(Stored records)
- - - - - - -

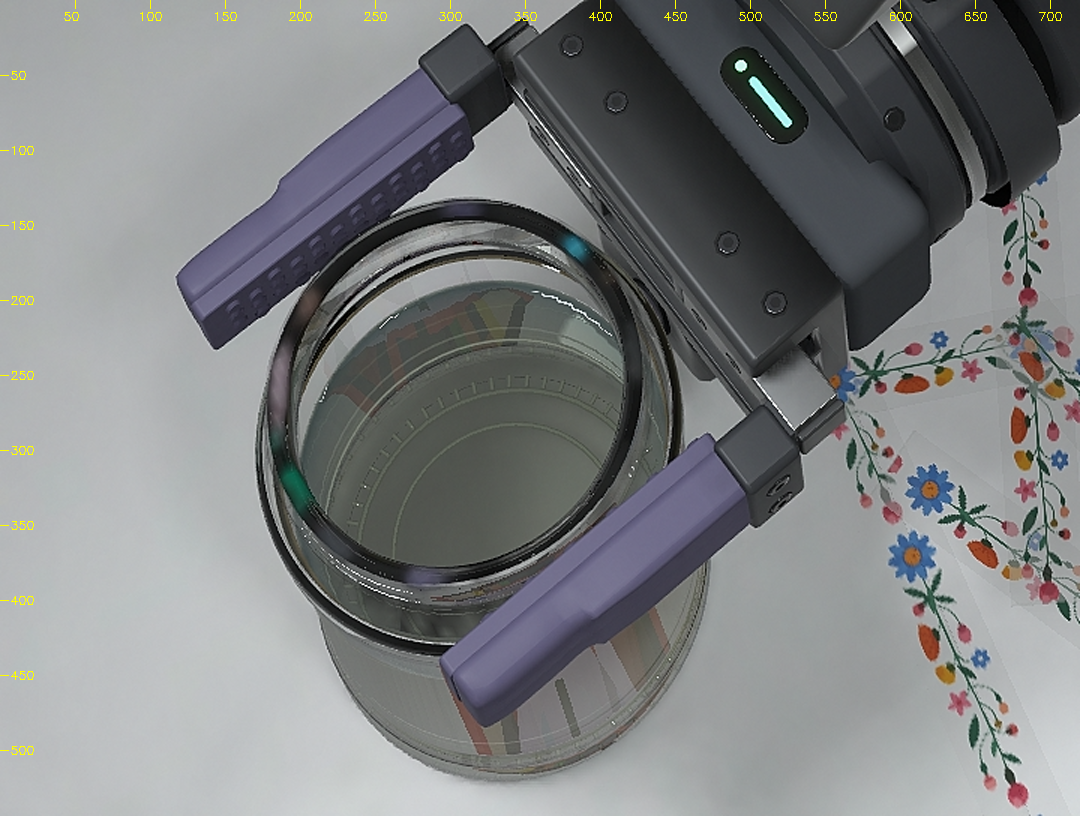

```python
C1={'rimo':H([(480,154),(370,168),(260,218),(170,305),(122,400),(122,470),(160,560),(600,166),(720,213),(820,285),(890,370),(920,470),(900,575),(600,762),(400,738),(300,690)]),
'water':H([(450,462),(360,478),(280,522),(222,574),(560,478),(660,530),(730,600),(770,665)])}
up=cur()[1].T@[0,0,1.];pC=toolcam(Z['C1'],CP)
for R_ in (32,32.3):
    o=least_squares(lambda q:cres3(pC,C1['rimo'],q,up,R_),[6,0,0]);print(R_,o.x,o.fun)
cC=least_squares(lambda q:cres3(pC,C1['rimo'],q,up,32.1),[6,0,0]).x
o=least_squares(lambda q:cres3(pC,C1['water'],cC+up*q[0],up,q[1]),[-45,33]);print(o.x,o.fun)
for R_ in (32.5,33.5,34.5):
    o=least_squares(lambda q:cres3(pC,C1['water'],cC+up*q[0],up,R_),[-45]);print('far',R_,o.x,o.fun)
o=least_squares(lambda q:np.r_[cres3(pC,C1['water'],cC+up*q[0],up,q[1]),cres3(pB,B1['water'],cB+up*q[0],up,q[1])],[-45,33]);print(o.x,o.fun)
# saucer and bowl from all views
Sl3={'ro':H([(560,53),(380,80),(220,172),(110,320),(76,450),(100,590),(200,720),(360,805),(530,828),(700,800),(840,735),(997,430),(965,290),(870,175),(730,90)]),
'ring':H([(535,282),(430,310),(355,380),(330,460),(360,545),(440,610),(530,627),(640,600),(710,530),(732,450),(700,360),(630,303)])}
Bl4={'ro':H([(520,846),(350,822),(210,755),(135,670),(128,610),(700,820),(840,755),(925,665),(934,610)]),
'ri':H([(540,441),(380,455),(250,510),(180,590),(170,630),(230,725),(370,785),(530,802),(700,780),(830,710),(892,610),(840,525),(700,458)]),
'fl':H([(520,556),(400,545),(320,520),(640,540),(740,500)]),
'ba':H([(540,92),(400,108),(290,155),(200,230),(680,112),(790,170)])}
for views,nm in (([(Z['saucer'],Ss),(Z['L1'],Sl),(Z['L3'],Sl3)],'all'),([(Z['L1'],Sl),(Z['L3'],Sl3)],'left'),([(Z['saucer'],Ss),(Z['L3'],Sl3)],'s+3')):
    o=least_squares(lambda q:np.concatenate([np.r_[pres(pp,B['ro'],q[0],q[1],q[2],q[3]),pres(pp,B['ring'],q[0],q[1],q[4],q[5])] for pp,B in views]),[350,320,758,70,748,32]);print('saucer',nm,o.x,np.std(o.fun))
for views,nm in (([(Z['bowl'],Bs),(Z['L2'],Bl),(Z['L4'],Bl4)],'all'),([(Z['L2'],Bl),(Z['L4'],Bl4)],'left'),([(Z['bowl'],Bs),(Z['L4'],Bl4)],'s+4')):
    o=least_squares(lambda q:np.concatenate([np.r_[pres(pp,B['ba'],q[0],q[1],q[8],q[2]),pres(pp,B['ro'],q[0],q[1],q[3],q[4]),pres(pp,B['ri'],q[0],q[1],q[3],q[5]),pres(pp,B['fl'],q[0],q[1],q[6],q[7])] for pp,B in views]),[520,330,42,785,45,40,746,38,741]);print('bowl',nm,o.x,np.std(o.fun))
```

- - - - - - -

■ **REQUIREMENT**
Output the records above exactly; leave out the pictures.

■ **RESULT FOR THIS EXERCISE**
```python
C1={'rimo':H([(480,154),(370,168),(260,218),(170,305),(122,400),(122,470),(160,560),(600,166),(720,213),(820,285),(890,370),(920,470),(900,575),(600,762),(400,738),(300,690)]),
'water':H([(450,462),(360,478),(280,522),(222,574),(560,478),(660,530),(730,600),(770,665)])}
up=cur()[1].T@[0,0,1.];pC=toolcam(Z['C1'],CP)
for R_ in (32,32.3):
    o=least_squares(lambda q:cres3(pC,C1['rimo'],q,up,R_),[6,0,0]);print(R_,o.x,o.fun)
cC=least_squares(lambda q:cres3(pC,C1['rimo'],q,up,32.1),[6,0,0]).x
o=least_squares(lambda q:cres3(pC,C1['water'],cC+up*q[0],up,q[1]),[-45,33]);print(o.x,o.fun)
for R_ in (32.5,33.5,34.5):
    o=least_squares(lambda q:cres3(pC,C1['water'],cC+up*q[0],up,R_),[-45]);print('far',R_,o.x,o.fun)
o=least_squares(lambda q:np.r_[cres3(pC,C1['water'],cC+up*q[0],up,q[1]),cres3(pB,B1['water'],cB+up*q[0],up,q[1])],[-45,33]);print(o.x,o.fun)
# saucer and bowl from all views
Sl3={'ro':H([(560,53),(380,80),(220,172),(110,320),(76,450),(100,590),(200,720),(360,805),(530,828),(700,800),(840,735),(997,430),(965,290),(870,175),(730,90)]),
'ring':H([(535,282),(430,310),(355,380),(330,460),(360,545),(440,610),(530,627),(640,600),(710,530),(732,450),(700,360),(630,303)])}
Bl4={'ro':H([(520,846),(350,822),(210,755),(135,670),(128,610),(700,820),(840,755),(925,665),(934,610)]),
'ri':H([(540,441),(380,455),(250,510),(180,590),(170,630),(230,725),(370,785),(530,802),(700,780),(830,710),(892,610),(840,525),(700,458)]),
'fl':H([(520,556),(400,545),(320,520),(640,540),(740,500)]),
'ba':H([(540,92),(400,108),(290,155),(200,230),(680,112),(790,170)])}
for views,nm in (([(Z['saucer'],Ss),(Z['L1'],Sl),(Z['L3'],Sl3)],'all'),([(Z['L1'],Sl),(Z['L3'],Sl3)],'left'),([(Z['saucer'],Ss),(Z['L3'],Sl3)],'s+3')):
    o=least_squares(lambda q:np.concatenate([np.r_[pres(pp,B['ro'],q[0],q[1],q[2],q[3]),pres(pp,B['ring'],q[0],q[1],q[4],q[5])] for pp,B in views]),[350,320,758,70,748,32]);print('saucer',nm,o.x,np.std(o.fun))
for views,nm in (([(Z['bowl'],Bs),(Z['L2'],Bl),(Z['L4'],Bl4)],'all'),([(Z['L2'],Bl),(Z['L4'],Bl4)],'left'),([(Z['bowl'],Bs),(Z['L4'],Bl4)],'s+4')):
    o=least_squares(lambda q:np.concatenate([np.r_[pres(pp,B['ba'],q[0],q[1],q[8],q[2]),pres(pp,B['ro'],q[0],q[1],q[3],q[4]),pres(pp,B['ri'],q[0],q[1],q[3],q[5]),pres(pp,B['fl'],q[0],q[1],q[6],q[7])] for pp,B in views]),[520,330,42,785,45,40,746,38,741]);print('bowl',nm,o.x,np.std(o.fun))
```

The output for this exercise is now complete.